The Library History Round Table (LHRT) announces the presentation of the 2018 Donald G. Davis Article Award
For Immediate Release
Danielle M. Alderson
CHICAGO — The Library History Round Table (LHRT) is delighted to announce the presentation of the 2018 Donald G. Davis Article Award to Dr. Jennifer Burek Pierce for her 2016 article, “The Reign of Children: The Role of Games and Toys in American Public Libraries, 1877-1925,” published in Information & Culture. Dr. Pierce, an associate professor in the School of Library and Information Science at the University of Iowa, will be recognized at a Library History Round Table award ceremony during the LHRT Research Forum, at 1 p.m. Sunday, June 24, during the American Library Association Annual Conference.
The Davis Award Committee writes:
The article weaves together an array of source types—toys, games, trade articles, manuals, catalogs—into an engaging study with wide application. Going to immense lengths to gather her primary materials, she searched through multiple private and special collections for artifacts and resources. In addition, her research is firmly rooted in the literature including periodicals and other print materials essential to historical research. Her rich selection of illustrations and enchanting descriptions of the toys and games of the past, such as “magic lanterns” and “dissected maps”, are coupled with astute inferences about how these realia reflected professional debates among librarians about the nature of youth services in nascent public libraries in the late 19th and early 20th century U.S. In addition to expanding the historiography of U.S. public libraries, her research has made a notable contribution to the interdisciplinary field of childhood studies.
Most significantly, Dr. Pierce not only interpreted her sources within their historical context but discusses the ways the work of librarians in the 19th and early 20th century U.S. with toys and games can inform library practice today. She writes in her conclusion:
As twenty-first-century librarians emphasize new media and spaces suited to child and adolescent preferences, they need to know that the terrain they survey is one the profession has visited before. Present-day librarians interested in apps, computer games, and other types of atypical materials are better positioned than their predecessors to win arguments about the worth of the services they seek to provide…. This time, the bright colors, the noisy sounds, and the nontraditional material are contained within digital devices. Whether we have learned to think expansively about the possibilities of children’s services, then, is an open question. Even in the twenty-first century, children’s librarians must still work to bring about the reign of children in the services to young library users.

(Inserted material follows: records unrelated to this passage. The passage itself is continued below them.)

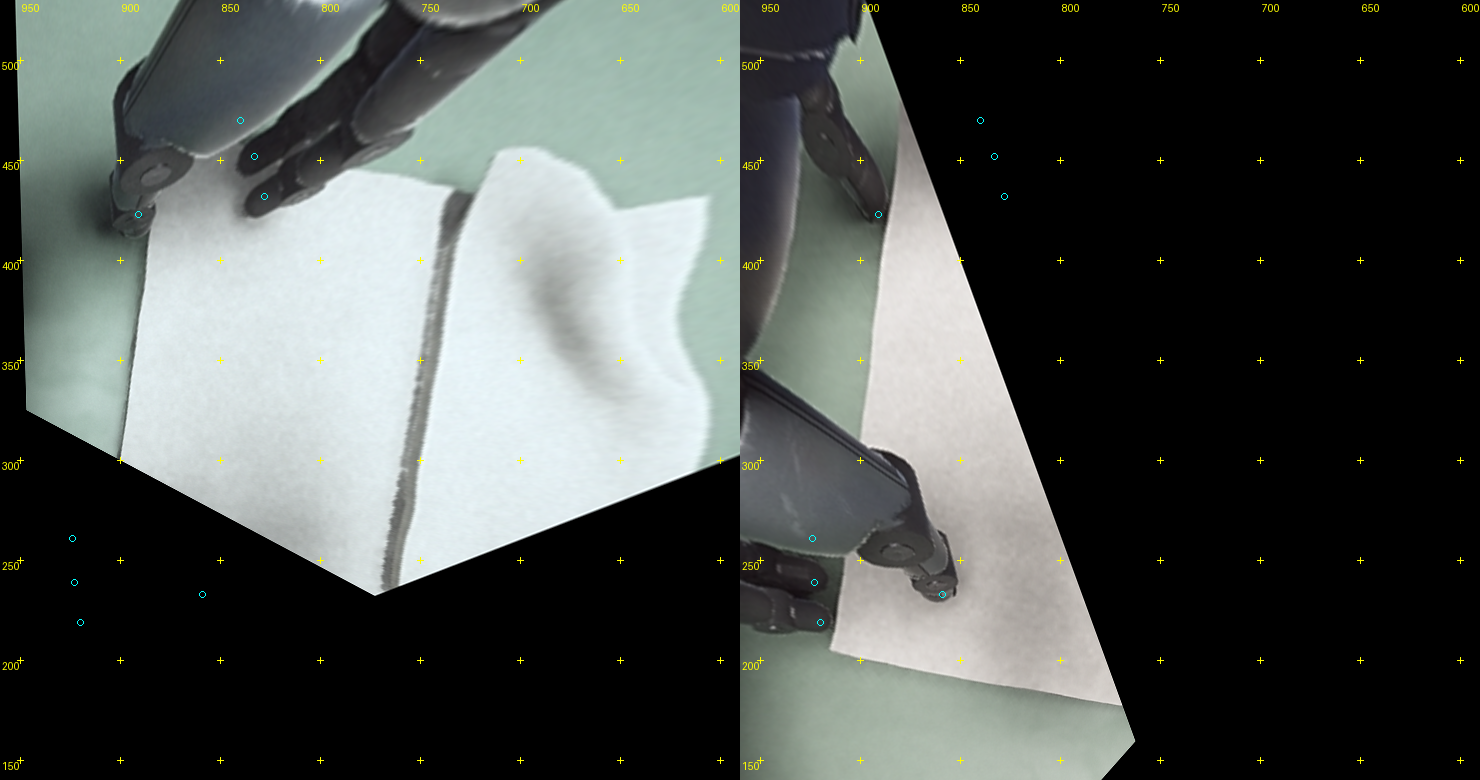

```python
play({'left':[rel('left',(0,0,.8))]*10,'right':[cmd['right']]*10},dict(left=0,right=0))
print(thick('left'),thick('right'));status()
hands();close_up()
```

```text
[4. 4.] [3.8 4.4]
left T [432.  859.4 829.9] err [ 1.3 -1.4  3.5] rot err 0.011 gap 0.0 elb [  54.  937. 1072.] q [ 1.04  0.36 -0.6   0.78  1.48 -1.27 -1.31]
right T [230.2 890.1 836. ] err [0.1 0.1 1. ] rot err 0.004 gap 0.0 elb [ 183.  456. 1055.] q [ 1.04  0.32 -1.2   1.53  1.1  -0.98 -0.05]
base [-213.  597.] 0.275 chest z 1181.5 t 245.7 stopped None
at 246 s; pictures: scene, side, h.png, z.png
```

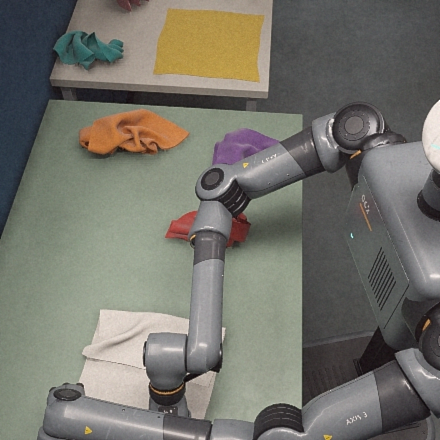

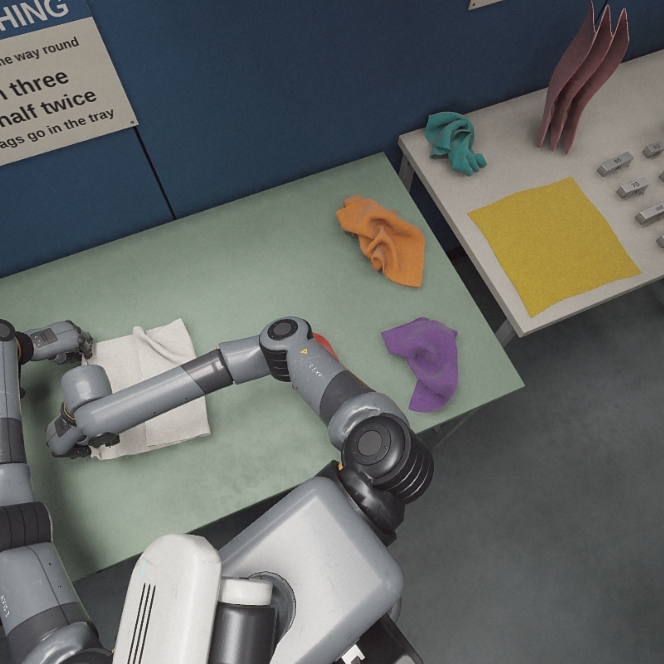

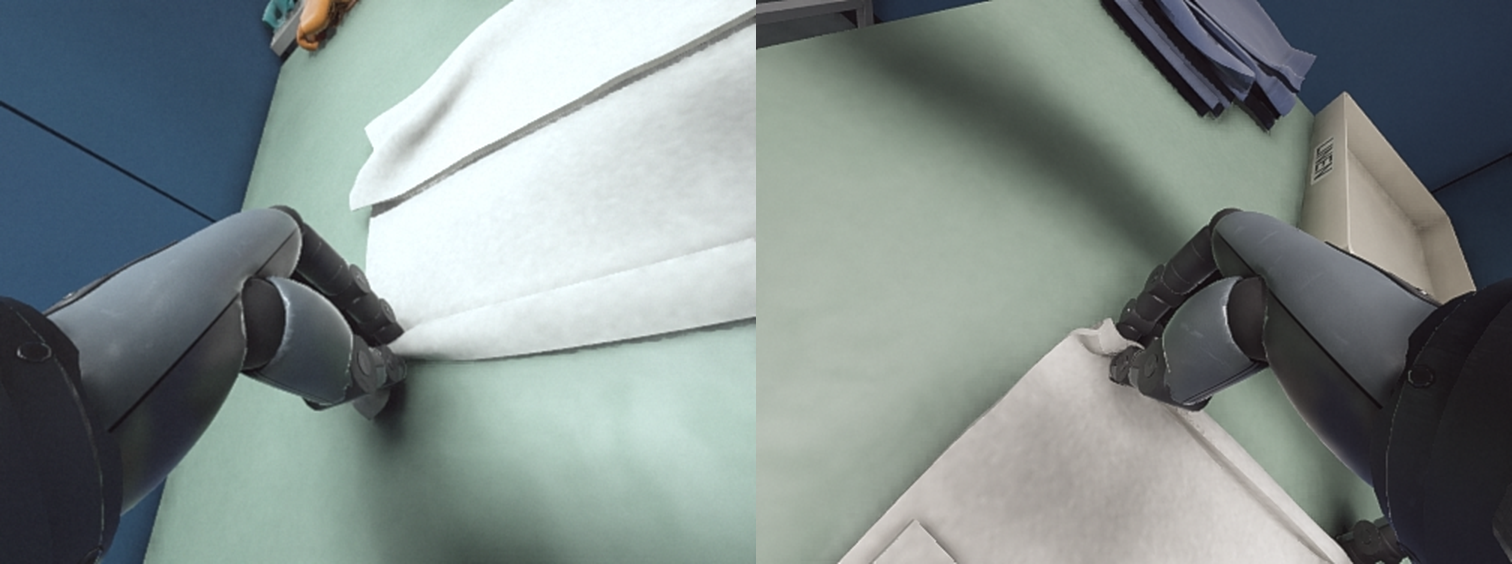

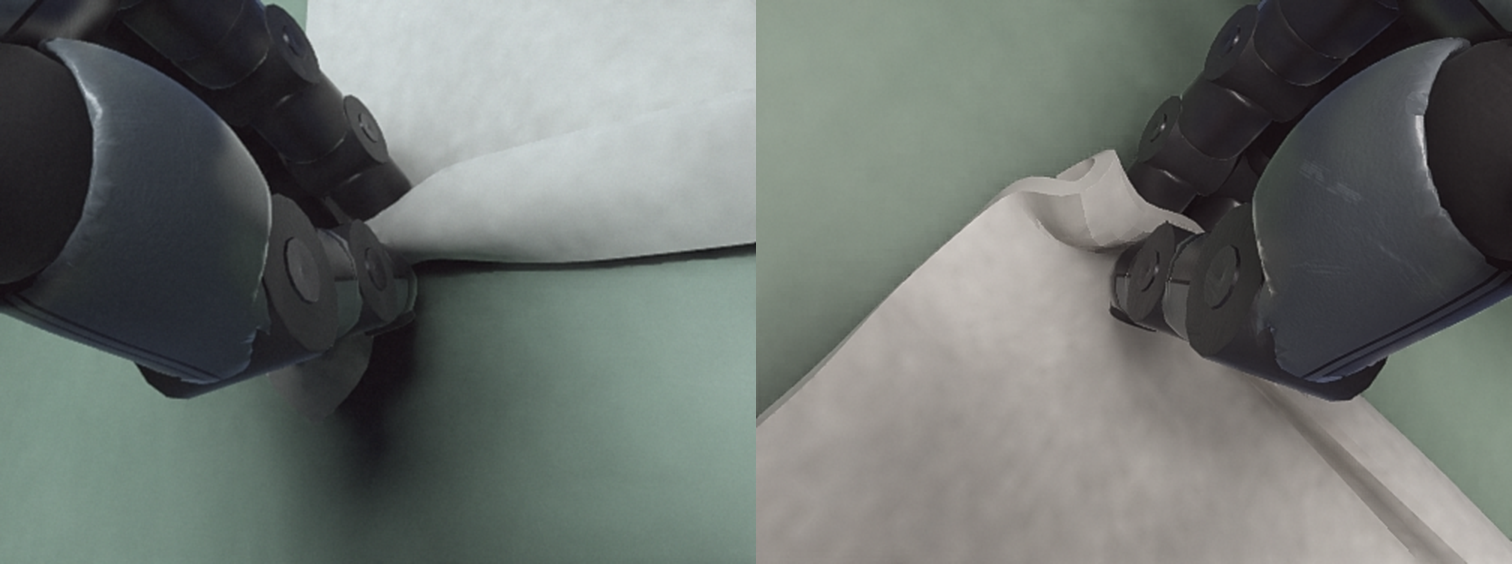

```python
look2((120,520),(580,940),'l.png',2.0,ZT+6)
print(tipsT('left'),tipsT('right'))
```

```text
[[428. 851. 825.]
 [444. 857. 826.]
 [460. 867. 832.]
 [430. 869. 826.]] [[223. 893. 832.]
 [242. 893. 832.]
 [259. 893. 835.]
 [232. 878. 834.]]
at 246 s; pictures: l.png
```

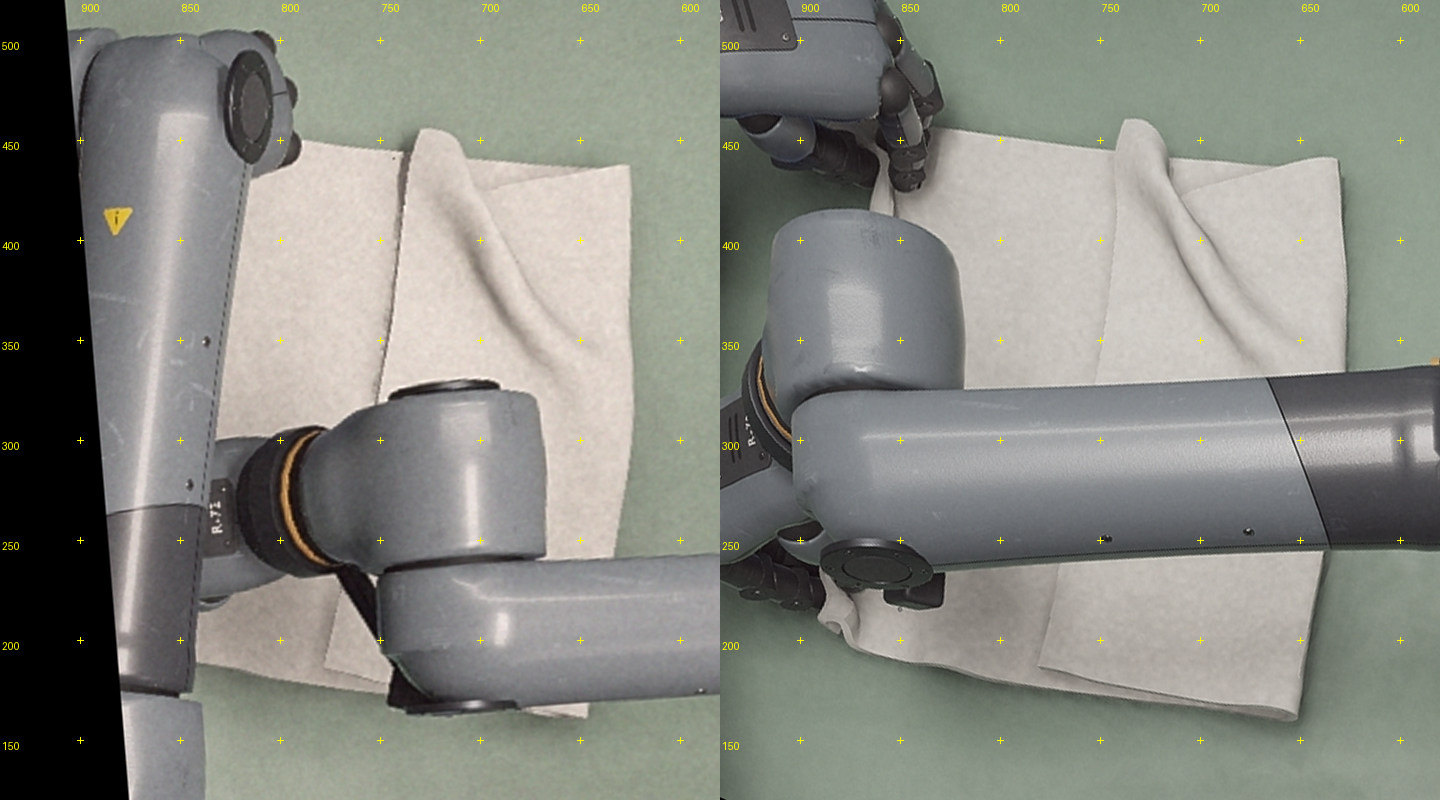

Dr. Pierce draws our attention again to a long-standing debate about the services and collections appropriate for a public library. With this research she contributes to our continued discussion in ways that this committee found engaging in its rigor and depth.
The Davis award is presented by the Library History Round Table of the American Library Association every even-numbered year to recognize the best article written in English in the field of United States and Canadian library history. The award honors Donald G. Davis, longtime professor at the School of Information at the University of Texas.
Dr. Pierce thanks the American Antiquarian Society, which awarded her the Jay and Deborah Last Fellowship, and Winterthur Museum, Garden & Library for a Winterthur Research Fellowship. In addition to this research funding, both institutions and their superlative library and archival staff provided access to primary source materials that made this essay possible. LHRT wishes to thank the Davis Award Committee: Brett Spencer, chair; and members, Ben Brick and Christine D’Arpa.